Juntos se relame: si se rompe el FdT, se queda con todo en la Legislatura

Juntos se relame: si se rompe el FdT, se queda con todo en la Legislatura

En Diputados, la oposición está a tres bancas de la primera minoría y en el Senado empata en 23. La crisis expone la debilidad de Kicillof en el parlamento.

En medio de la guerra entre el kirchnerismo duro y el albertismo neonato que amenaza con llevarse puesto al Frente de Todos (FdT), conviene detener la mirada en la Legislatura bonaerense y el eventual escenario que debería afrontar el gobierno en la provincia del 40% del padrón electoral nacional, comandada por uno de los principales activos de la resquebrajada coalición, Axel Kicillof, si la sangre llegara al río. Mientras el intendentismo provincial teje alianzas bajo una lluvia de balas para evitar el caos, es inevitable sopesar la consecuencia de una ruptura de los bloques oficialistas. La respuesta es inequívoca: ambas cámaras quedarían servidas a una oposición que supo mantener la unidad a pesar de la derrota en 2019 y se envalentonó con la victoria de noviembre pasado; para el exministro de CFK, remontar la cuesta del segundo tiempo sería un suplicio y su plan reelección naufragaría antes de zarpar.

Diputados

En la Cámara baja conviven cerca de una docena de espacios peronistas: desde el justicialismo tradicional y el kirchnerismo que responde de manera directa a Cristina Fernández, hasta los movimientos sociales y el sindicalismo de gran volumen. Pero los tiempos políticos y las estrategias electorales son manejadas principalmente por tres sectores: La Cámpora, liderada por Máximo Kirchner; el Frente Renovador, de Sergio Massa; y el peronismo intendentista representado en la figura del jefe de Gabinete, Martín Insaurralde, y otros jefes comunales.

De las 43 bancas oficialistas, 10 son de la agrupación del hijo de la vicepresidenta; otras 10, del massismo; otra decena se divide entre intendentes y el Partido Justicialista, que no siempre responden a una única persona. Con equilibrismo, lleva las riendas del bloque el camporista César Valicenti, mientras que la vicepresidencia está en manos del massista Rubén Eslaiman, uno de los hombres de mayor confianza del tigrense en tierras bonaerenses. La presidencia de la Cámara sigue en manos del lomense Federico Otermín, de ADN insaurraldista.

El sindicalismo tiene tres lugares con Soledad Alonso, Naldo Brunelli y Natalia Sánchez Jauregui; el Movimiento Evita, uno, con Patricia Cubría; Descamisados está representado con Juan Gómez Parodi, y el Frente Grande, con Susana González.
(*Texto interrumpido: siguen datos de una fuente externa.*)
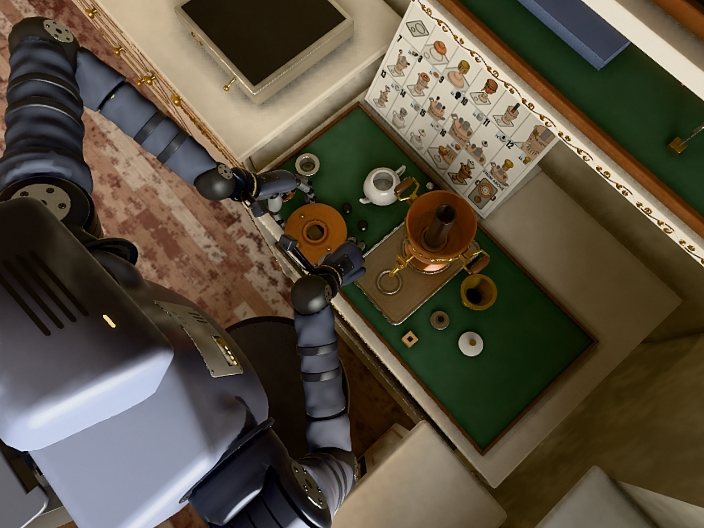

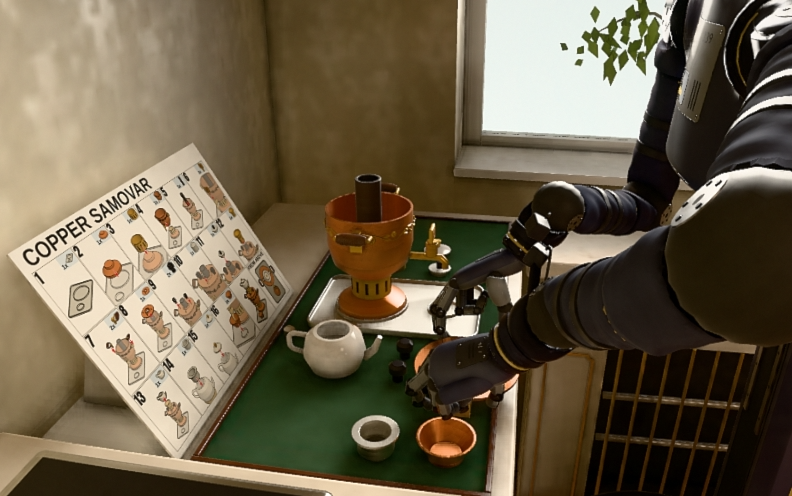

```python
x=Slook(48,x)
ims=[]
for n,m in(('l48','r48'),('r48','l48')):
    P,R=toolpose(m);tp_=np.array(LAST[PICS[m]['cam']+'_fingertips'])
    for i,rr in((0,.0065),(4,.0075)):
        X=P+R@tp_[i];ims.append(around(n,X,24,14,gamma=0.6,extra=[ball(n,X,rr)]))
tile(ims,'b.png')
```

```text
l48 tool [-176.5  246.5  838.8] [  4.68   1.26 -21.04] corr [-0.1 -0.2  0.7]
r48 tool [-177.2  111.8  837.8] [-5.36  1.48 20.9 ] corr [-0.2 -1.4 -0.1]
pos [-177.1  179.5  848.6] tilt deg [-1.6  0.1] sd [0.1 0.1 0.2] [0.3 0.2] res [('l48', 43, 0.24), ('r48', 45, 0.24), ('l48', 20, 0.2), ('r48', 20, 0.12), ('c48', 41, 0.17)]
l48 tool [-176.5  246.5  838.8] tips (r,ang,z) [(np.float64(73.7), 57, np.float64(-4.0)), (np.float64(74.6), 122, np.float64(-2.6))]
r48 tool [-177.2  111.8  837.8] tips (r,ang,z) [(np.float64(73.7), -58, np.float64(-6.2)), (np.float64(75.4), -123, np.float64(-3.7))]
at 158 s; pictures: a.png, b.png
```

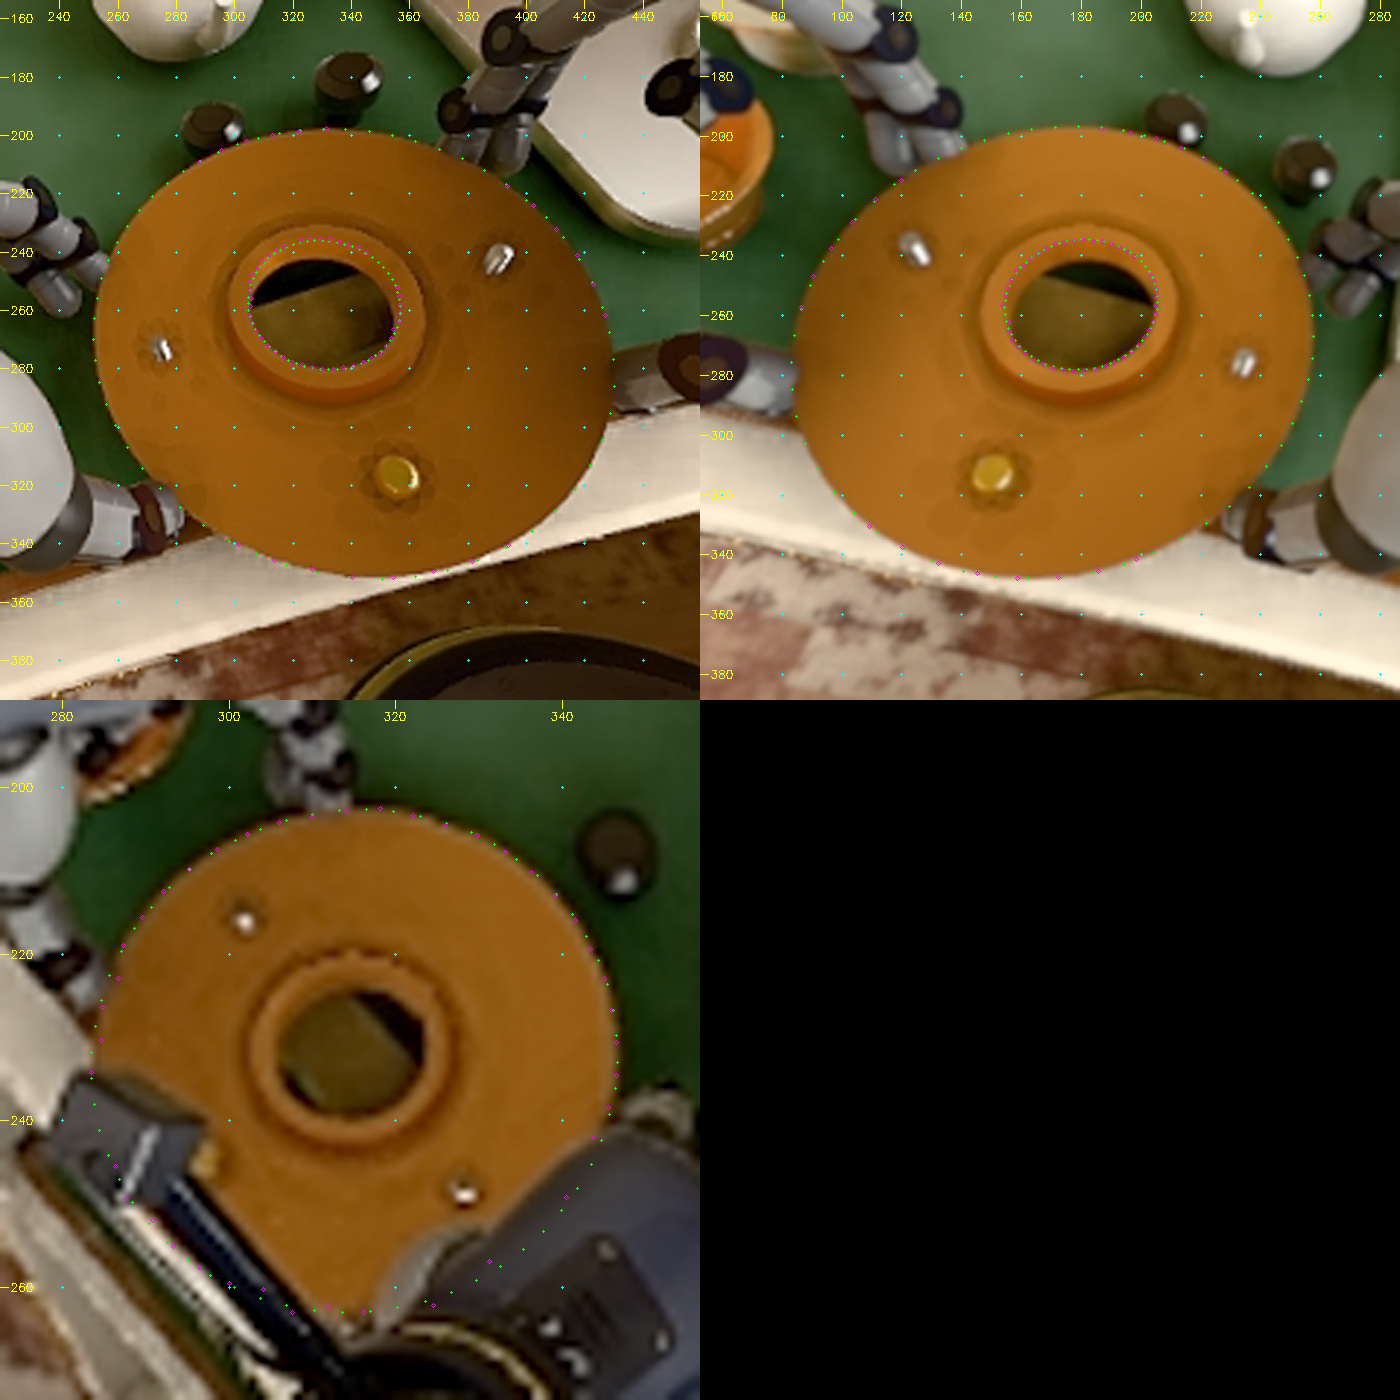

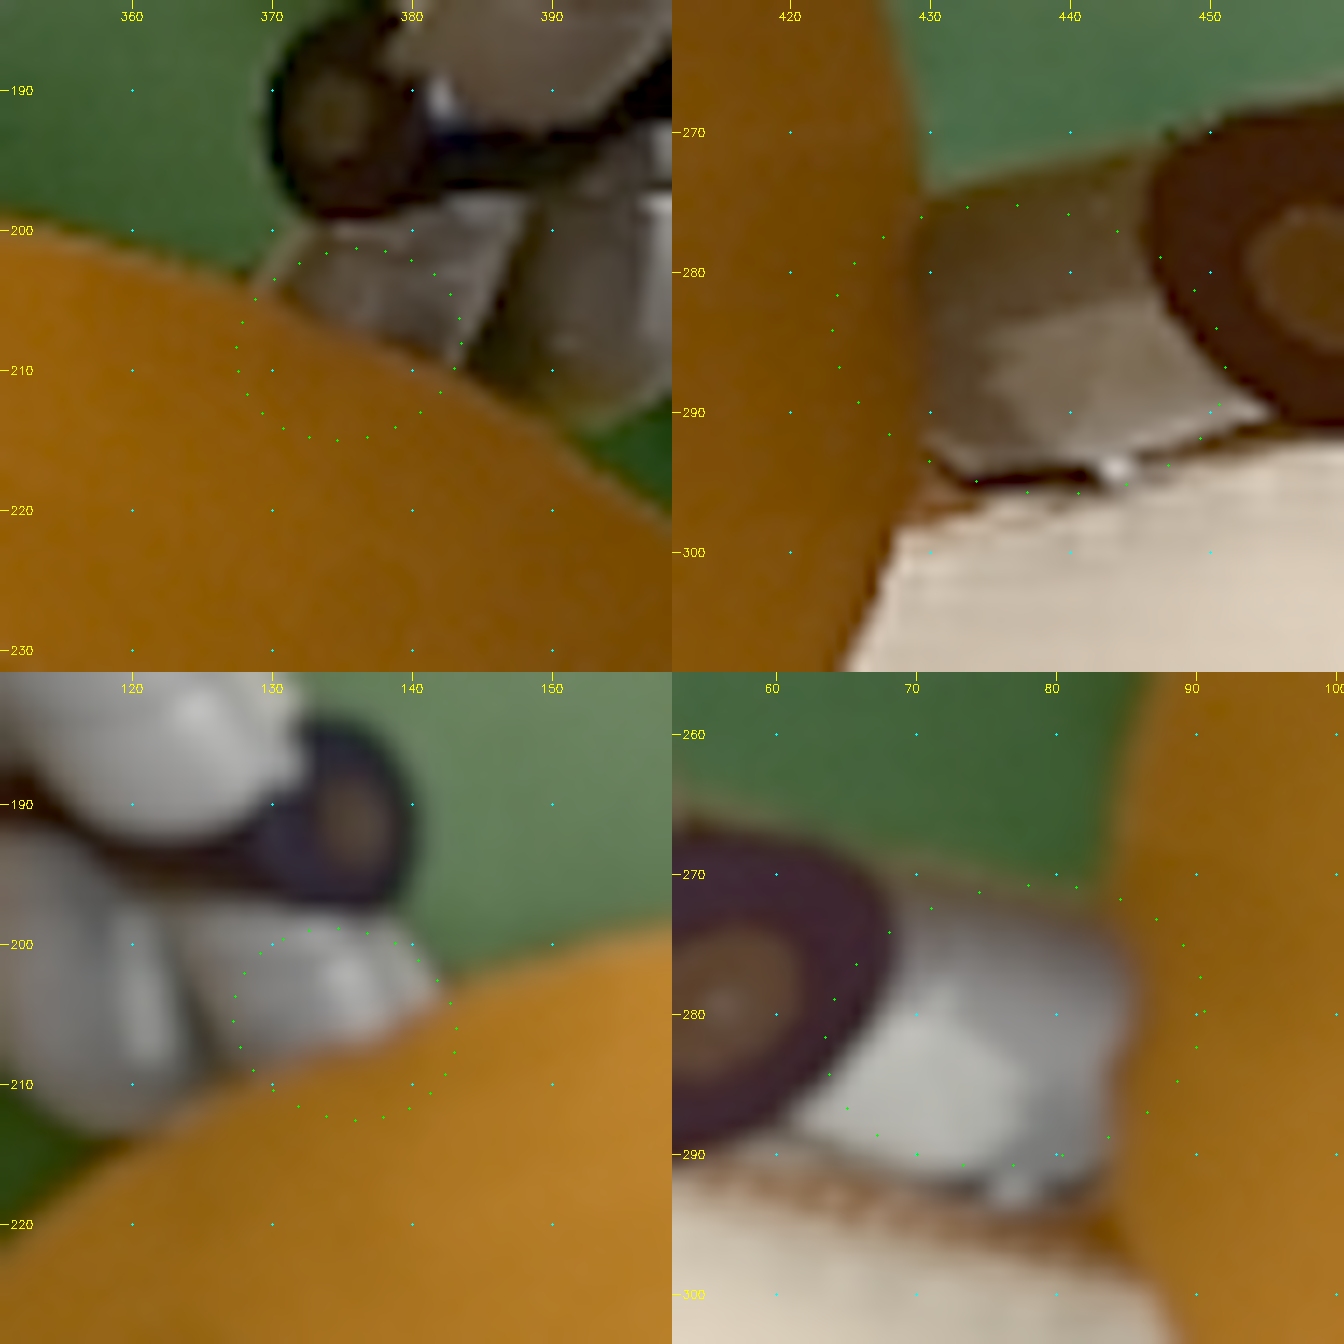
Lo dicho: tras dos turnos electorales, el de 2019 donde accedió a la gobernación y el de la elección de medio término en 2021, Kicillof no tiene representantes directos en el recinto. 

 Senado

En la Cámara alta la lógica es similar, aunque el empate con el bloque Juntos obliga al oficialismo a tener otra cintura política, sobre todo después de haber padecido los dos últimos años estar en minoría. De las 46 bancas en el Senado, 23 son del Frente de Todos y las otras 23, de la oposición. El peronismo cuenta con el desempate de la presidenta del cuerpo, Verónica Magario, aunque el cuórum depende del larretismo. El peronismo necesita lograr un fino equilibrio tanto para comenzar una sesión, como para aprobar cualquier proyecto.

De los 23 lugares del Frente de Todos, cinco son de La Cámpora, cuatro del Frente Renovador, otros cinco de los intendentes justicialistas y el resto se reparten entre el sindicalismo y territoriales alineamiento a alguno de los tres grandes grupos. Entre los primeros se destaca Emmanuel González Santalla, mientras que en el massismo sobresale José Luis Pallares y Juan Alberto Martínez. En tanto que entre los que responden a los jefes comunales se encuentran Adrián Santarelli, cercano a Insaurralde; Gustavo Soos, de la estructura de Gustavo Menéndez; y Luis Vivona, que promovió en Malvinas Argentinas a Leonardo Nardini, hoy al frente del Ministerio de Infraestructura. La presidencia es de Teresa García, que si bien es parte del justicialismo tradicional tiene vínculos sólidos con el gobernador y línea directa con la vicepresidenta de la Nación.